52. It was in the circumstances as I have described them that the respondent brought an action against the appellant. She claimed that the appellant was guilty of negligence in the driving and management of his motor vehicle such that a collision occurred between a motor vehicle being driven by the appellant and a motor vehicle being driven by her husband, in which her daughter and son were passengers, and that her husband suffered personal injuries and her daughter sustained fatal injuries.
53. She claimed to be entitled to damages for the psychiatric disorder which she suffered consequent upon the death of her daughter and the circumstances to which I have referred.
54. The respondent did not identify with any particularity, or at all, how the cause of action arose in her favour. She did not claim, in her pleadings that the appellant owed her a duty of care, nor did she particularise how that duty of care arose. So also she did not identify with any particularity the breaches of the duty of care in so far as those breaches were said to have caused her injury.
55. After referring to the facts leading up to her being advised of her daughter's death, her attendance at the hospital, the funeral of her daughter, her return to work, her 'feelings', the recurring dreams and her wishes after the accident to have more children, but without making any mention of the journey to the hospital and the lights or the episode of the dressing of the deceased child she pleaded: "6.38 The female plaintiff is suffering from a bereavement reaction. Her grief is still marked and the picture is complicated by Post Traumatic symptoms. It is considered that the female plaintiff has suffered an acute Post Traumatic Stress Disorder. The death of her daughter was a great shock and the way the news was communicated to her was distressing. She has symptoms of re-living the accident through dreams and thoughts and symptoms of avoidance and increased arousal. 6.39 Since the plaintiff's reversal of his vasectomy, the female plaintiff has fallen pregnant, giving birth to twin daughters in November 1994. 6.40 The female plaintiff had given up work in February 1994 in order to devote more time to the child Callum. 6.41 It is anticipated that as a result of the recent birth of her twins, the female plaintiff will not return to employment for at least 8 years. 6.42 The female plaintiff has therefore suffered and (sic) economic loss to the present time and will continue to suffer an economic loss in the future due in part to her injuries and to the birth of her twin daughters. 6.43 The female plaintiff's ability to engage in her normal social, domestic, employment and recreational activities has been significantly impaired as a result of the accident."

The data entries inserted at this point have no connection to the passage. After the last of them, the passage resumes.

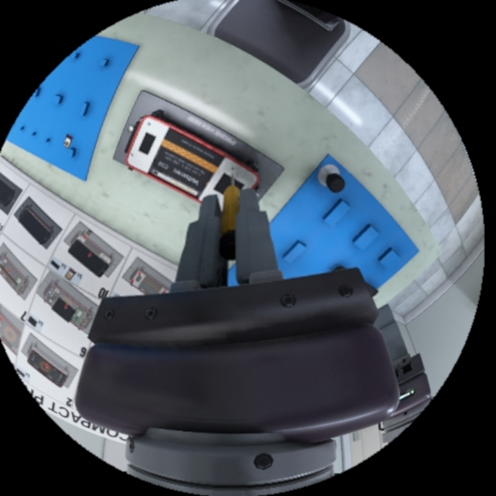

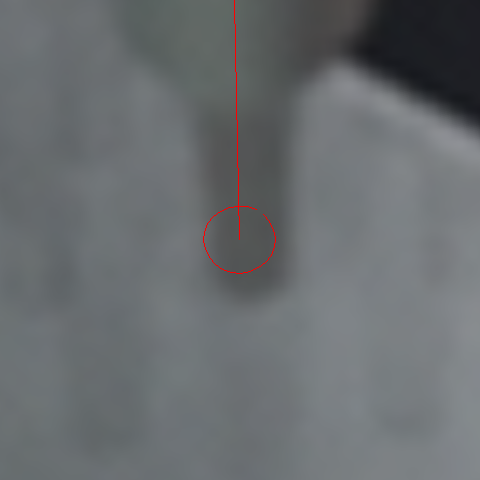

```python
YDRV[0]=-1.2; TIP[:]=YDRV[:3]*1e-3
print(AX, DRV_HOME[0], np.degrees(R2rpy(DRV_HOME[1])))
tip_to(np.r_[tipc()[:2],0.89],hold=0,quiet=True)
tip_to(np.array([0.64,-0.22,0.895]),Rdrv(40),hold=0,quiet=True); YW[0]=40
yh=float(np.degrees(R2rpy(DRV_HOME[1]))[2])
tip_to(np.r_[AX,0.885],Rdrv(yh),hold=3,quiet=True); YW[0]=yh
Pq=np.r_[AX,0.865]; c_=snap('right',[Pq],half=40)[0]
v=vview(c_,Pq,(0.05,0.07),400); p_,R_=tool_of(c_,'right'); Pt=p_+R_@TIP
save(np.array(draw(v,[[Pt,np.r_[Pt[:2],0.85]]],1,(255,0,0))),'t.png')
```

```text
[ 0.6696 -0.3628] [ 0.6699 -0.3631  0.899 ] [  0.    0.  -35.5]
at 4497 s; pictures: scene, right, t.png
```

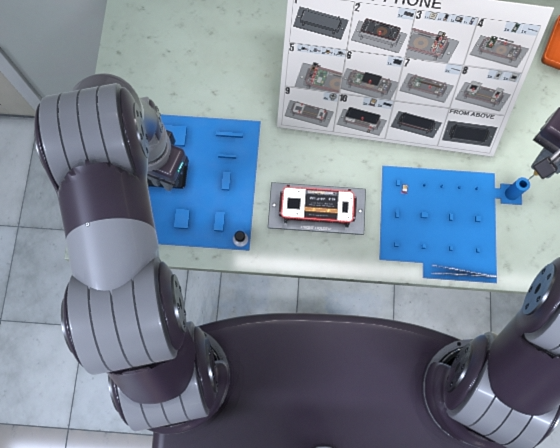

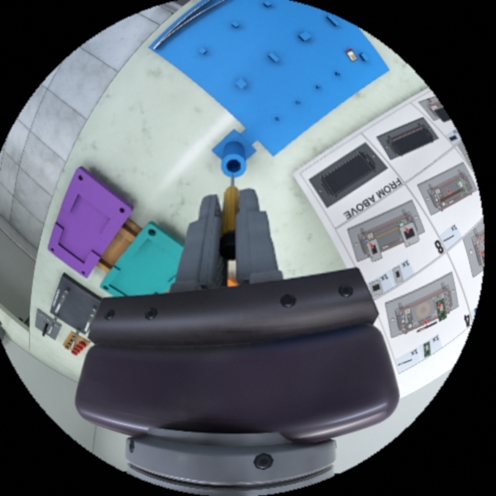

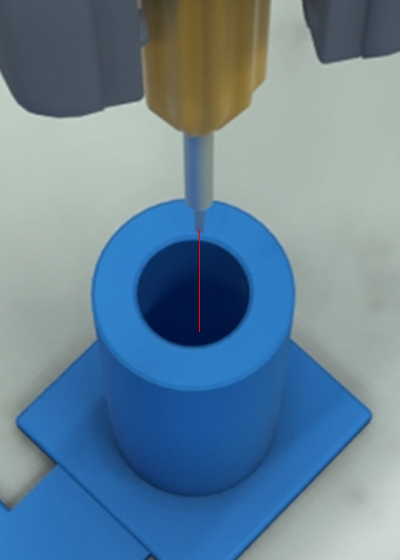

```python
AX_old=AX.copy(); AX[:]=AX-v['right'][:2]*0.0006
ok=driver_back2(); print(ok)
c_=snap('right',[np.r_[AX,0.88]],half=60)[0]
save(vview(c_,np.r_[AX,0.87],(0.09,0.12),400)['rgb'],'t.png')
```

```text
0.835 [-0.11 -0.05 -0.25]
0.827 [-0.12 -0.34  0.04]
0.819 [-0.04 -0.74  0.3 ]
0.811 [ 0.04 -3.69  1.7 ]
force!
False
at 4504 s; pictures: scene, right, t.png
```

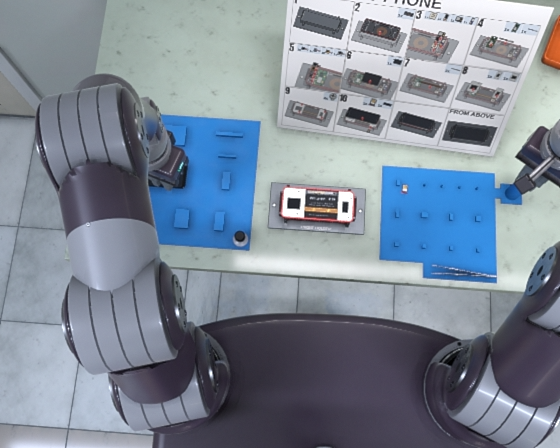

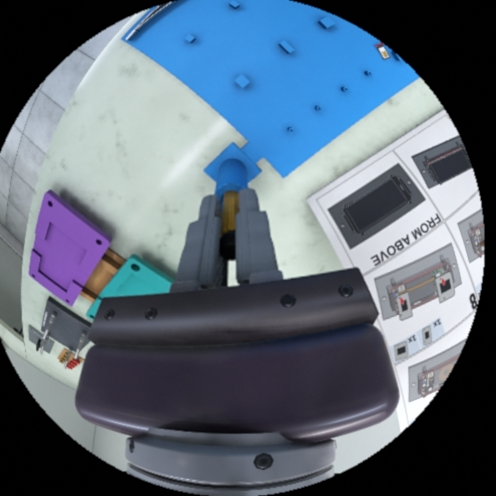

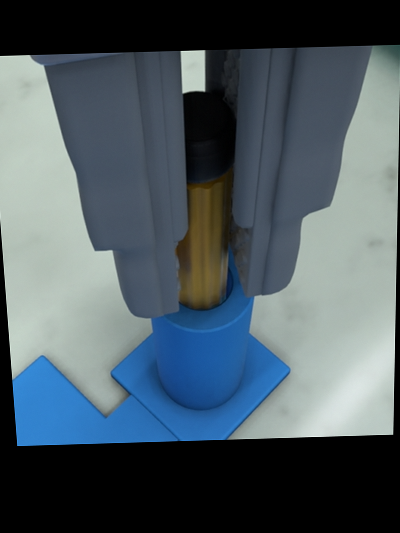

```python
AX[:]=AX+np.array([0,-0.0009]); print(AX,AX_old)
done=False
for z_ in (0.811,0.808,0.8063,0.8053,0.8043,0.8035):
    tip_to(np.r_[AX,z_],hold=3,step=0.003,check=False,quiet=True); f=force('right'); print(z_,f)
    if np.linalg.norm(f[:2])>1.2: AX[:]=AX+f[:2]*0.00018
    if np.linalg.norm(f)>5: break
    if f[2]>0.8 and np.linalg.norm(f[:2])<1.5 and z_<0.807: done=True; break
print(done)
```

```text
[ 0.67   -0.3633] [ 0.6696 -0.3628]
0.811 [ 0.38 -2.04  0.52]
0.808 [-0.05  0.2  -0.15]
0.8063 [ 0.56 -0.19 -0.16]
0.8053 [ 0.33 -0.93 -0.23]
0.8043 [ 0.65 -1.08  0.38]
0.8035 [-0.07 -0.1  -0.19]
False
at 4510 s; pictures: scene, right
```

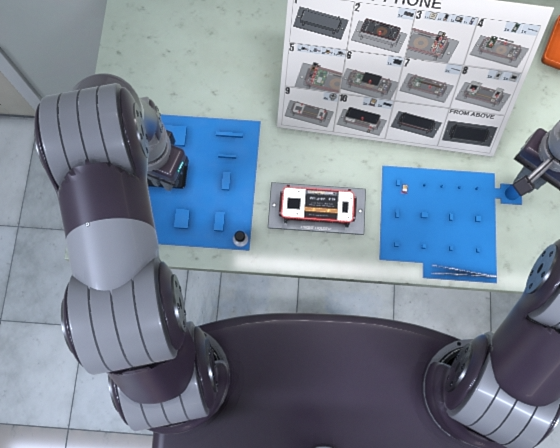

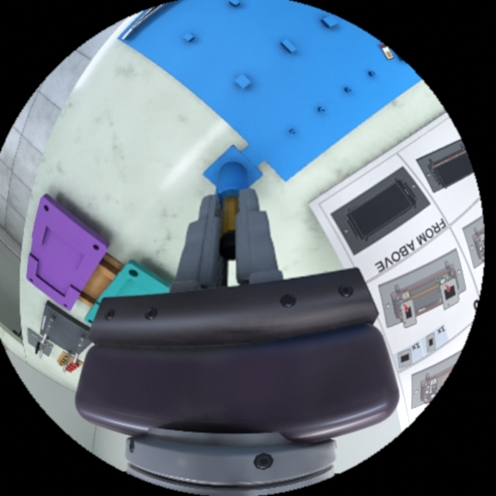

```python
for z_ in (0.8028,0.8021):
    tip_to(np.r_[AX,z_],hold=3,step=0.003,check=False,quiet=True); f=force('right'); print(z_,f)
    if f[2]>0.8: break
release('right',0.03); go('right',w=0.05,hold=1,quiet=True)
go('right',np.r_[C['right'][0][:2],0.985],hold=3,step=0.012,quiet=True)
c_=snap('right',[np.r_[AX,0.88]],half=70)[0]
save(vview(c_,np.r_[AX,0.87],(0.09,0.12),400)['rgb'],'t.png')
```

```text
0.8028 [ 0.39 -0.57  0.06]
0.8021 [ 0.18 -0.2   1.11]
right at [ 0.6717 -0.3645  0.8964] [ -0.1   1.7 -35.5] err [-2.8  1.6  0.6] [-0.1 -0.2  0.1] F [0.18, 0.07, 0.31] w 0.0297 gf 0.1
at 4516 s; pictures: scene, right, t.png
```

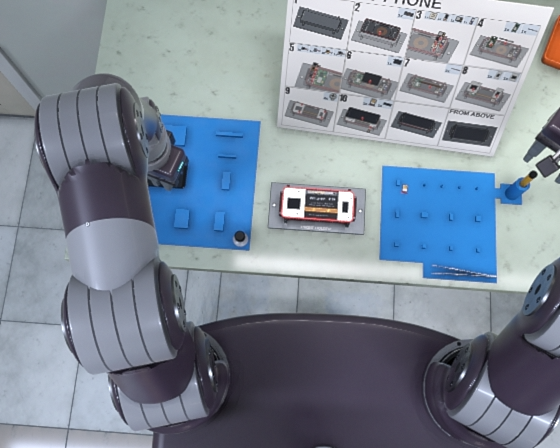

56. Without more she claimed (as did her husband): "7. The plaintiffs seeks a declaratory judgment and interim assessment of damages and for the final assessment of their damages to be adjourned until their injuries have stabilised and the full extent of their residual disabilities can be medically assessed.
PARTICULARS OF SPECIAL DAMAGES
Particulars of special damages will be made available by the plaintiff's solicitors prior to the trial of this action.
AND the plaintiffs claim:-
1. Damages in respect of their personal injuries.
2. Pursuant to the provisions of the Wrongs Act 1936 Solatium, Funeral and ancillary expenses associated with the death of their daughter Ashley Brooke Lawson."
57. The claim for solatium is, of course, a statutory right of action given by s.23A of the Wrongs Act. That section gives a right of action for solatium to the surviving parents of a child, whose death has been caused by the wrongful act, neglect or default of the defendant and the act, neglect or default was such that if the child had not been killed would have entitled the child to maintain an action in damages but limited to such sum as does not exceed $3,000. Section 23A(2) provides that where both parents bring an action to recover any sum of money under that section, the sum recovered shall be divided between the parents in such shares as the court directs.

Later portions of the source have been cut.